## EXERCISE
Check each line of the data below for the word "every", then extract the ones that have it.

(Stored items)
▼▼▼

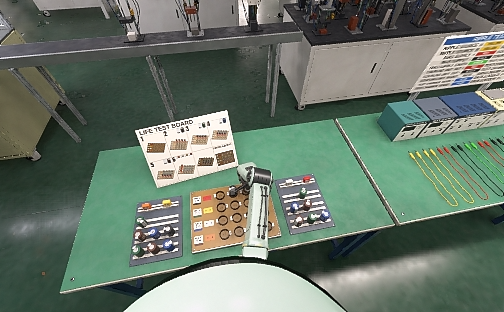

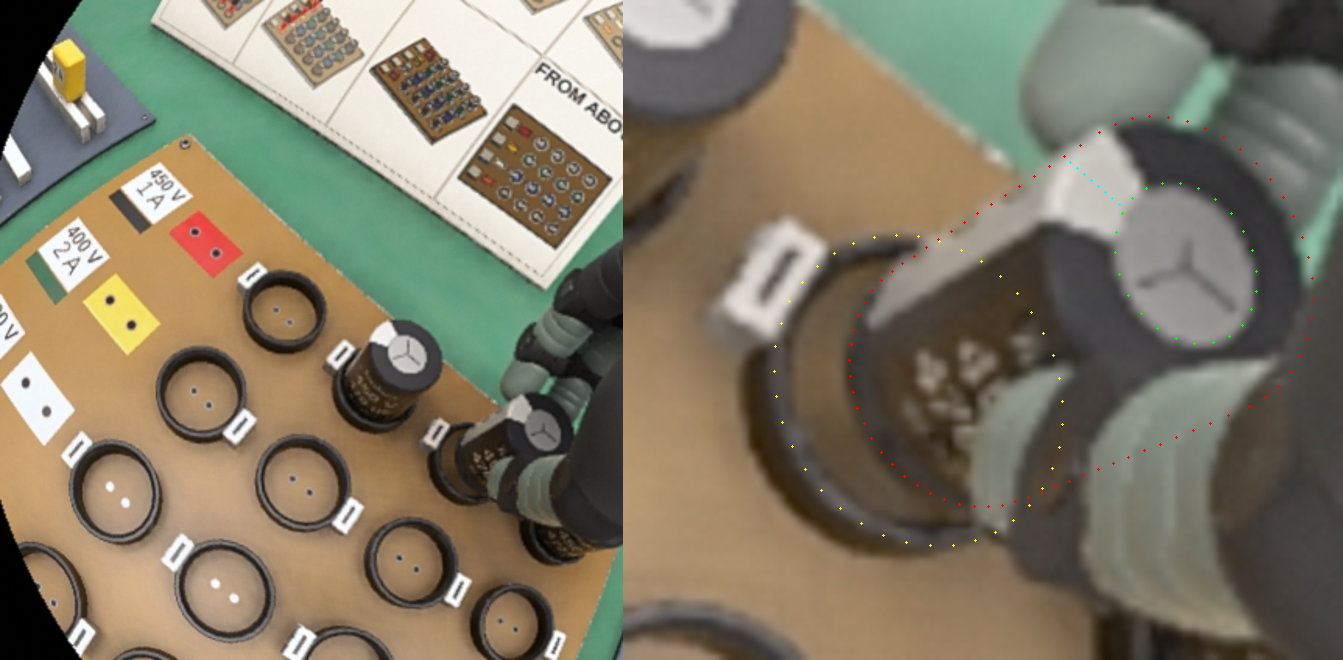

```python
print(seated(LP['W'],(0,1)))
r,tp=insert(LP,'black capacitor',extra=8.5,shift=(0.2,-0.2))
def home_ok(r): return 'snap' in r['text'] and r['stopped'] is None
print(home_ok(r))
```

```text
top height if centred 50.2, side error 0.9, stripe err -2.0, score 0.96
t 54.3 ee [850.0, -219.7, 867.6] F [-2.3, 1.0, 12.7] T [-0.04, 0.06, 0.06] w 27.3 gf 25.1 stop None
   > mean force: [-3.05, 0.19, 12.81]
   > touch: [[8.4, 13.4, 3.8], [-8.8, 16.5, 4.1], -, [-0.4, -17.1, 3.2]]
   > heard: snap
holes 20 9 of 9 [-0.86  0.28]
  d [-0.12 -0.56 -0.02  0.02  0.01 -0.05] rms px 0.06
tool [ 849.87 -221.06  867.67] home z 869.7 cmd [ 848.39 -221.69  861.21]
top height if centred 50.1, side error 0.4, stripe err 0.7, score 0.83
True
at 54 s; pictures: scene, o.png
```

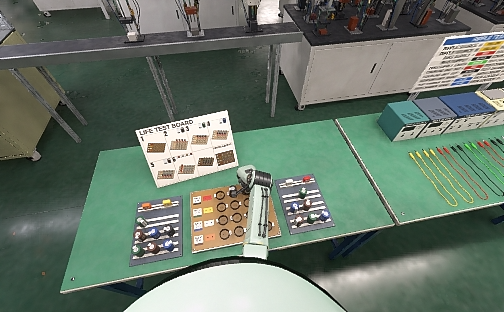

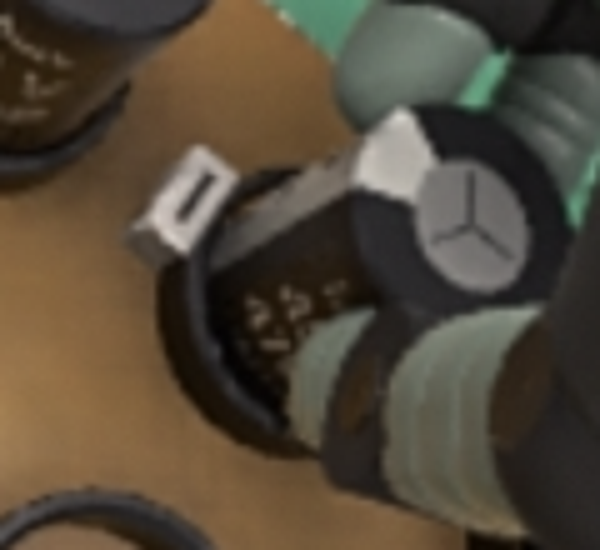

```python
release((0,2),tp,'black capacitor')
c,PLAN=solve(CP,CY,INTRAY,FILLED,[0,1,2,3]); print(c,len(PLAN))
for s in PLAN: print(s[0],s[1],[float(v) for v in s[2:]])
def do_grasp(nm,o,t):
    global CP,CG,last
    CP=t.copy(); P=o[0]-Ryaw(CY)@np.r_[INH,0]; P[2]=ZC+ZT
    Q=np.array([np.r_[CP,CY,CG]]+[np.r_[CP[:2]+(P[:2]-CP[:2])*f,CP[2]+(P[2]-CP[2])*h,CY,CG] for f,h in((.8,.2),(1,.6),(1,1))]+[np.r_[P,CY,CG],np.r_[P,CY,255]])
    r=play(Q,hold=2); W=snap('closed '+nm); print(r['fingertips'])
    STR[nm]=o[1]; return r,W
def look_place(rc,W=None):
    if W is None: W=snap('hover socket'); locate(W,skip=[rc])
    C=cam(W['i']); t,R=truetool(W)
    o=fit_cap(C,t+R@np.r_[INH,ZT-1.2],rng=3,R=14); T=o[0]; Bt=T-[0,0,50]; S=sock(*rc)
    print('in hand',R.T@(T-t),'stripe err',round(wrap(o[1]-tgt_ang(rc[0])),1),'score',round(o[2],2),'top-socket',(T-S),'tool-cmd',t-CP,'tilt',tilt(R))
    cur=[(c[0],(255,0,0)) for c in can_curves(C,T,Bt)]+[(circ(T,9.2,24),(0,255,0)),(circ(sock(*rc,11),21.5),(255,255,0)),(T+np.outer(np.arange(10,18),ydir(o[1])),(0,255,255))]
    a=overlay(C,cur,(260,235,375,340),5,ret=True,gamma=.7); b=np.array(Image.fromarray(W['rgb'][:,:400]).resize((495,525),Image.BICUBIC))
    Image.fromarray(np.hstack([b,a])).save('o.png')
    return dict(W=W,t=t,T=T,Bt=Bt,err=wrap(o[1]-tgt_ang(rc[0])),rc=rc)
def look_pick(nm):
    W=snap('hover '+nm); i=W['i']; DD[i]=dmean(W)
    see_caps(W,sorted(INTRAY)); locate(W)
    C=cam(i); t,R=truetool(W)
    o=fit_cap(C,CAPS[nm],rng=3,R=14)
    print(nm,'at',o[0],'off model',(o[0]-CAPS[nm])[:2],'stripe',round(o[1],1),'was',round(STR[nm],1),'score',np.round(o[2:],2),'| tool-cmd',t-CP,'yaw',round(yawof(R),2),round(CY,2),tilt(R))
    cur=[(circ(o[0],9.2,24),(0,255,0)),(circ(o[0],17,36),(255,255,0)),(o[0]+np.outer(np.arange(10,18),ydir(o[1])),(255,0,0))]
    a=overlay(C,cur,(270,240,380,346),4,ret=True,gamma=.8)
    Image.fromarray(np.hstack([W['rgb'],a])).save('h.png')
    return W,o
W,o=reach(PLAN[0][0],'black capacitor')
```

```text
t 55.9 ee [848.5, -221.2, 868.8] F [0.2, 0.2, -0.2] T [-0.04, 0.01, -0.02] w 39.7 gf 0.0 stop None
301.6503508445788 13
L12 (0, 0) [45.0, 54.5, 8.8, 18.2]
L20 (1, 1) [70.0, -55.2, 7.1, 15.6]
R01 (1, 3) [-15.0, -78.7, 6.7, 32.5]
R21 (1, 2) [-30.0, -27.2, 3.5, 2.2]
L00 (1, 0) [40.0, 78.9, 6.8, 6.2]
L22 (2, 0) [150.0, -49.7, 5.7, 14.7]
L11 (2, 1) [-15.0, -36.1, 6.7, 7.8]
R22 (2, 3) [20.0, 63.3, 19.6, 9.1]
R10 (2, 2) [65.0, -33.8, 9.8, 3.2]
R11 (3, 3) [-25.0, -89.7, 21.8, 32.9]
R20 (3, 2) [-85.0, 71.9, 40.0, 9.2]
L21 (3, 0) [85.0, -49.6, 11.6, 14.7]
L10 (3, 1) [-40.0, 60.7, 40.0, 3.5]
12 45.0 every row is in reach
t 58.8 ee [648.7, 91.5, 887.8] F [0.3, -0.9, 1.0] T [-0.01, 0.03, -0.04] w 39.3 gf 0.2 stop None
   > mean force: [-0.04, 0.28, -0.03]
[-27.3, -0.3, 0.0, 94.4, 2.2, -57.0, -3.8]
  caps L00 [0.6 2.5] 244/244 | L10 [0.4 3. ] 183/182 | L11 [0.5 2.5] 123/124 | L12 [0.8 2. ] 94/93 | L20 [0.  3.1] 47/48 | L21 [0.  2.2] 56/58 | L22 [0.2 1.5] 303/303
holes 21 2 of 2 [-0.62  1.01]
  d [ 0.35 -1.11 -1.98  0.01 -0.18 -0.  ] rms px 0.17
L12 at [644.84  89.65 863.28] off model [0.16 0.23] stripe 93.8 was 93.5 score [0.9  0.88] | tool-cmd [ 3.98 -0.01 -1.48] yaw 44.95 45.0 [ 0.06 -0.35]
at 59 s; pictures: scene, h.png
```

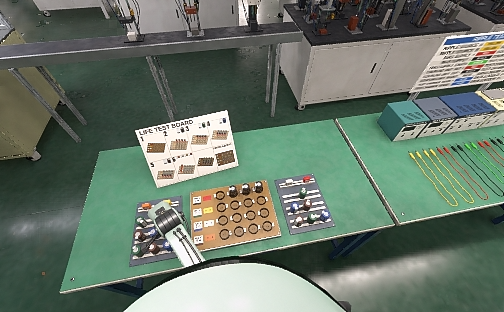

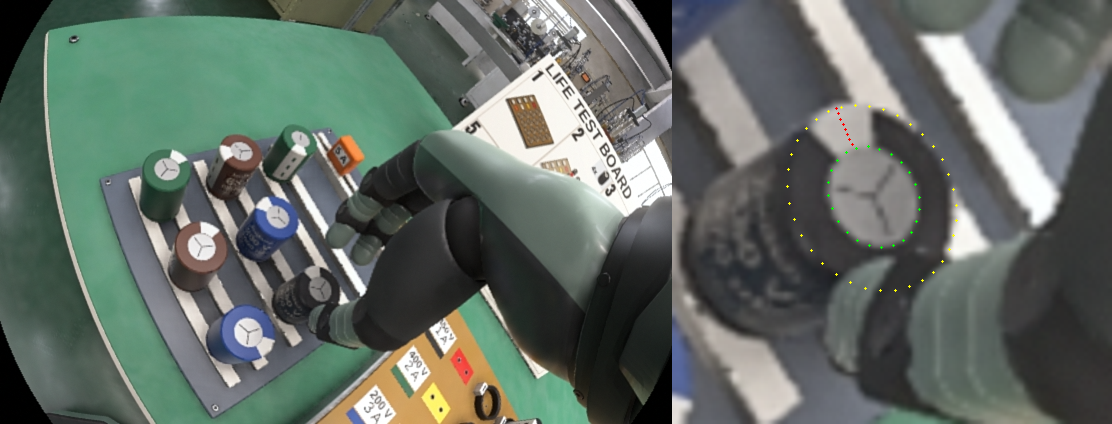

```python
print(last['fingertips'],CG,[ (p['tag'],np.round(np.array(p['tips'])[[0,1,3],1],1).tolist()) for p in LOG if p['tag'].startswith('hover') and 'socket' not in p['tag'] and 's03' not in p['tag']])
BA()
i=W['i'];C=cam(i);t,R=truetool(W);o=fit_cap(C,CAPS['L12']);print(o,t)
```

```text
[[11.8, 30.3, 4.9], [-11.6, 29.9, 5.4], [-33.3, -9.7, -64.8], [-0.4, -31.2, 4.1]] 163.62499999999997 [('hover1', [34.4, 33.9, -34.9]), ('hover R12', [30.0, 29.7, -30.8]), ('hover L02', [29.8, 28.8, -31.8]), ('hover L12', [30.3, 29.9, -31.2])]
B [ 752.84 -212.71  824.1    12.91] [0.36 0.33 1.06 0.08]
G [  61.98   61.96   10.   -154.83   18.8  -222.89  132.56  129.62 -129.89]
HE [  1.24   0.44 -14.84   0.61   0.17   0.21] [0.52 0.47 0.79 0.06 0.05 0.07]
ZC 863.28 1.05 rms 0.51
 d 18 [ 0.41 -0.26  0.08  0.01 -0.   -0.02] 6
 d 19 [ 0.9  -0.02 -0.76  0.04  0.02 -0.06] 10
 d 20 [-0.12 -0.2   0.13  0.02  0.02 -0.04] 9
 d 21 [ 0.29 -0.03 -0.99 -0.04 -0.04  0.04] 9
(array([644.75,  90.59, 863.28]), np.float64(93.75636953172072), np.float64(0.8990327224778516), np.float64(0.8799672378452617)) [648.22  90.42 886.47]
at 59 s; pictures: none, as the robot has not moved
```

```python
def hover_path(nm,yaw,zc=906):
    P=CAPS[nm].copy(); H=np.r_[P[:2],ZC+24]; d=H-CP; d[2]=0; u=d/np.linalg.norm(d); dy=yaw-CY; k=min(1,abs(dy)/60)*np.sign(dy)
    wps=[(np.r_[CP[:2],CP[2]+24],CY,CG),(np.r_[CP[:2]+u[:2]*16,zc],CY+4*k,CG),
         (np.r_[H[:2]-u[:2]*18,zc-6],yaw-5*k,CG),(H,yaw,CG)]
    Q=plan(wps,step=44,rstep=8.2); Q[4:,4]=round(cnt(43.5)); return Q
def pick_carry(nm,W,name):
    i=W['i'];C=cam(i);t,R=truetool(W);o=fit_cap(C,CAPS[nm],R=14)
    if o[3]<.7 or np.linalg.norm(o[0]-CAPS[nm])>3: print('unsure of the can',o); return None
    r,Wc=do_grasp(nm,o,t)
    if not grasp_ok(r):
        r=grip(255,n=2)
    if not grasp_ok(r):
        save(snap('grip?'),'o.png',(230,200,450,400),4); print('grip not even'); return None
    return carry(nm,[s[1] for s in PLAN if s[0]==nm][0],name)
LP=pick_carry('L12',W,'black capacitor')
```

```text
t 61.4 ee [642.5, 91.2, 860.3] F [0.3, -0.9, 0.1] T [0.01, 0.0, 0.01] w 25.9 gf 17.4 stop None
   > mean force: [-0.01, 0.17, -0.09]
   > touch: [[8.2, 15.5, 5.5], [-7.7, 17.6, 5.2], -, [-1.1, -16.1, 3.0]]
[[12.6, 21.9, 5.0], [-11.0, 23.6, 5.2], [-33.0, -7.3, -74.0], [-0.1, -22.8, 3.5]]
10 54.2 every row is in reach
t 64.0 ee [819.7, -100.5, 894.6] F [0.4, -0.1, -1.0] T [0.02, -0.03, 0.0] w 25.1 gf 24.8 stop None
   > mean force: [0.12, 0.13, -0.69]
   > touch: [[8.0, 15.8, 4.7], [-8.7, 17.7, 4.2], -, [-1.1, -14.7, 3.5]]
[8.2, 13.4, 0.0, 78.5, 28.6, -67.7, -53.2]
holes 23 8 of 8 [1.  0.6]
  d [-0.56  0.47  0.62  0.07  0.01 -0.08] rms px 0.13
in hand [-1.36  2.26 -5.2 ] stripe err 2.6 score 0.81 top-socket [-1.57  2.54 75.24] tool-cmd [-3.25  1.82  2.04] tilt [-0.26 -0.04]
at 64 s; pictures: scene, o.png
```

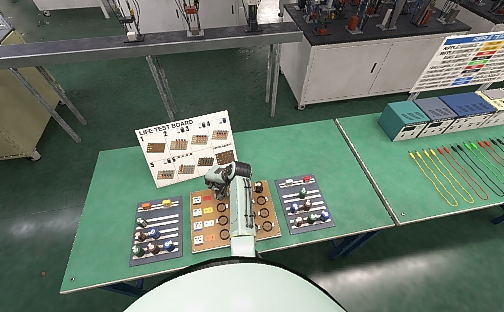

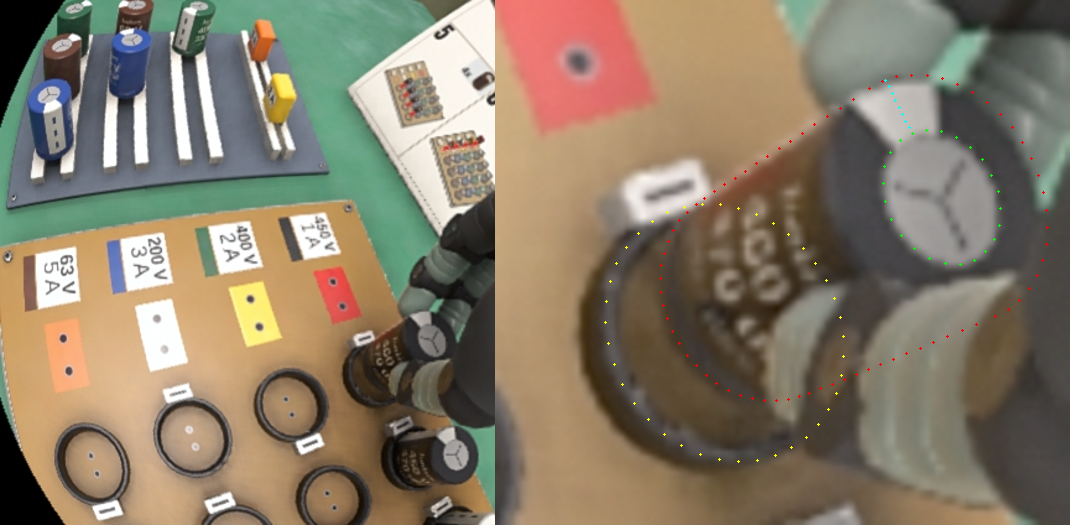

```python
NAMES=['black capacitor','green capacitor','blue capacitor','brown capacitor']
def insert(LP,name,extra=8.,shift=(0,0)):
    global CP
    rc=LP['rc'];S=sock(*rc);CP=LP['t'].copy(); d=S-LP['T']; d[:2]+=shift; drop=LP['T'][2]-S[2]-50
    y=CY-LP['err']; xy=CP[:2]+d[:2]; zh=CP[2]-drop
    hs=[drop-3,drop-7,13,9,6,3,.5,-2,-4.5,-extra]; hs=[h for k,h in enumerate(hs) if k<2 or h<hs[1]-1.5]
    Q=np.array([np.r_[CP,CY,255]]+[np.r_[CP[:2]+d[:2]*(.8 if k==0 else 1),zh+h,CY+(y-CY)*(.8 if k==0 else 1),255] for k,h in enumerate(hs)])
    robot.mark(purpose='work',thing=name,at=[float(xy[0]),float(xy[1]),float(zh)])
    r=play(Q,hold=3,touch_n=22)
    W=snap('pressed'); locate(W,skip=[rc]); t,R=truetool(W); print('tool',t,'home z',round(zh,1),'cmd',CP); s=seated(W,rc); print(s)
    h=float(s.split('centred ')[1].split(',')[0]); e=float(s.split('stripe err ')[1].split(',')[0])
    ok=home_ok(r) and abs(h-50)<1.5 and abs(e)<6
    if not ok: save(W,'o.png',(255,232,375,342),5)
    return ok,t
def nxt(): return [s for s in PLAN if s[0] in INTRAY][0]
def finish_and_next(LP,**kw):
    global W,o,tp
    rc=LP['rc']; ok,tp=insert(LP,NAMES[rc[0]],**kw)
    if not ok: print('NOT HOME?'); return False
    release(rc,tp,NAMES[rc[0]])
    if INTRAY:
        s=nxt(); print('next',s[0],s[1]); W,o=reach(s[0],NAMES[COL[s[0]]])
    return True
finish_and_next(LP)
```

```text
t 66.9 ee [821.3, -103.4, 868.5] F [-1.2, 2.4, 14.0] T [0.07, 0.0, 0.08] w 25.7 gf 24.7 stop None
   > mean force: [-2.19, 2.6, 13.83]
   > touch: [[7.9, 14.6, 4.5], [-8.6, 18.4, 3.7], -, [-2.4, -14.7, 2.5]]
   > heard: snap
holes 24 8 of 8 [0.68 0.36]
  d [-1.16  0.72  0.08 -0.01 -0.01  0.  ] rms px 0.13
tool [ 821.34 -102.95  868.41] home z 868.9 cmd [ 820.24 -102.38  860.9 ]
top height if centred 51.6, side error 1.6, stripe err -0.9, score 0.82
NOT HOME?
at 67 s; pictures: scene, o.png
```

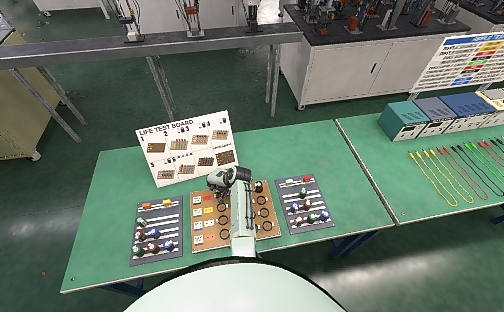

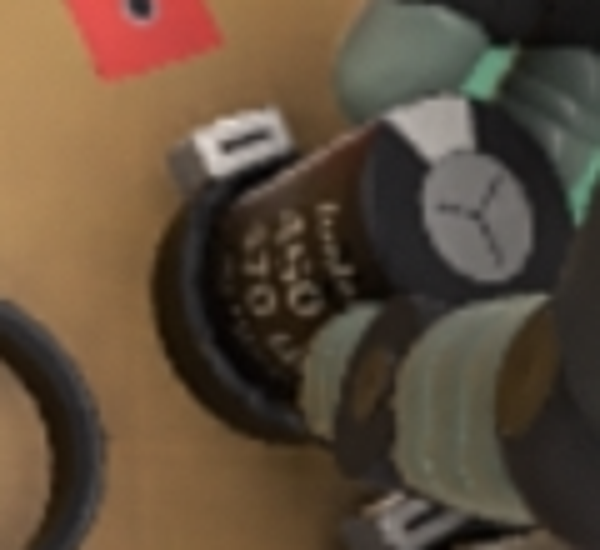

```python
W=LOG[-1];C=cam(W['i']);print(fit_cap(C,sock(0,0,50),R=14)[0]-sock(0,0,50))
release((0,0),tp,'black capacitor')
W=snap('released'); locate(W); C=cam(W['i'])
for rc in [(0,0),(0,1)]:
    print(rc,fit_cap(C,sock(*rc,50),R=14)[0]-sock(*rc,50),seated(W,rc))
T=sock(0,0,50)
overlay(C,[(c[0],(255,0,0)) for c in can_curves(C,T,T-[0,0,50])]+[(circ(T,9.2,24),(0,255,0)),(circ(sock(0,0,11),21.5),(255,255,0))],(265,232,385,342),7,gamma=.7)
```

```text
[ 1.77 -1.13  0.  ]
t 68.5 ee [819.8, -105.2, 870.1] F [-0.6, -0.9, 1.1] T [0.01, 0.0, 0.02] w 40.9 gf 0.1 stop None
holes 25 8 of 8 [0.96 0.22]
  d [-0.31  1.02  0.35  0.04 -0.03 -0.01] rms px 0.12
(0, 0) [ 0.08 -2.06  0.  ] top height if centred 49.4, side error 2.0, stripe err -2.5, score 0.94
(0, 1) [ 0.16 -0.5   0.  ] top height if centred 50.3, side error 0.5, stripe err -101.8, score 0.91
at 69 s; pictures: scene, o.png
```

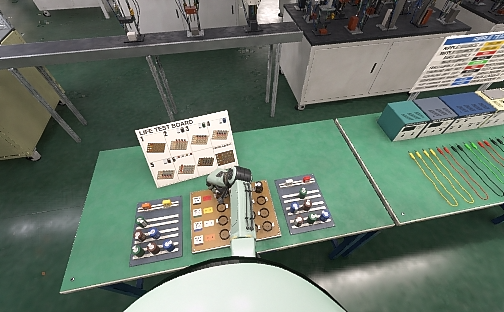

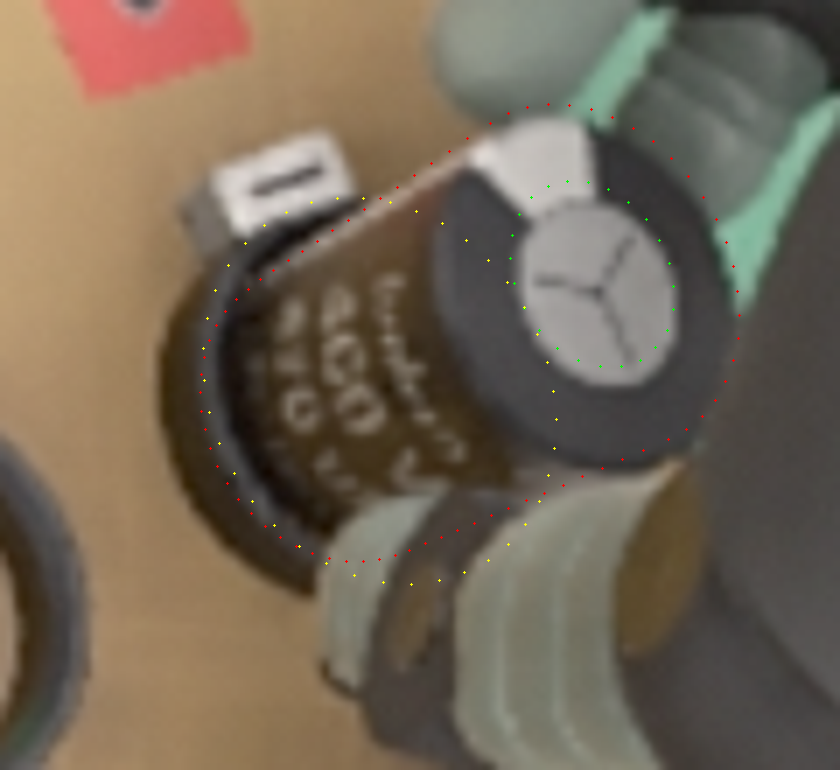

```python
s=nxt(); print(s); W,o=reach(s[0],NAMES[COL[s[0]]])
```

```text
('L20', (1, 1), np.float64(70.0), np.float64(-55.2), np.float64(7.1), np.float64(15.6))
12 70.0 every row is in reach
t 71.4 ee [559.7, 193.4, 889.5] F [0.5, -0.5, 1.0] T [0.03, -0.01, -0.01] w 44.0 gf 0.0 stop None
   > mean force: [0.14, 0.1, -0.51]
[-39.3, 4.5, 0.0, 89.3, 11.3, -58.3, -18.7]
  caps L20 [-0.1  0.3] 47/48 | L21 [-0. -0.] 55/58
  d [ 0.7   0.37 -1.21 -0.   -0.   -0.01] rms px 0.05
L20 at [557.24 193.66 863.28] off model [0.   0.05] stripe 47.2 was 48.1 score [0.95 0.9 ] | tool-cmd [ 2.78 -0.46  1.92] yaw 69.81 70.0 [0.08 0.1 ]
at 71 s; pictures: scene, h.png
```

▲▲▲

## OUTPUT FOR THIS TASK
12 45.0 every row is in reach
10 54.2 every row is in reach
12 70.0 every row is in reach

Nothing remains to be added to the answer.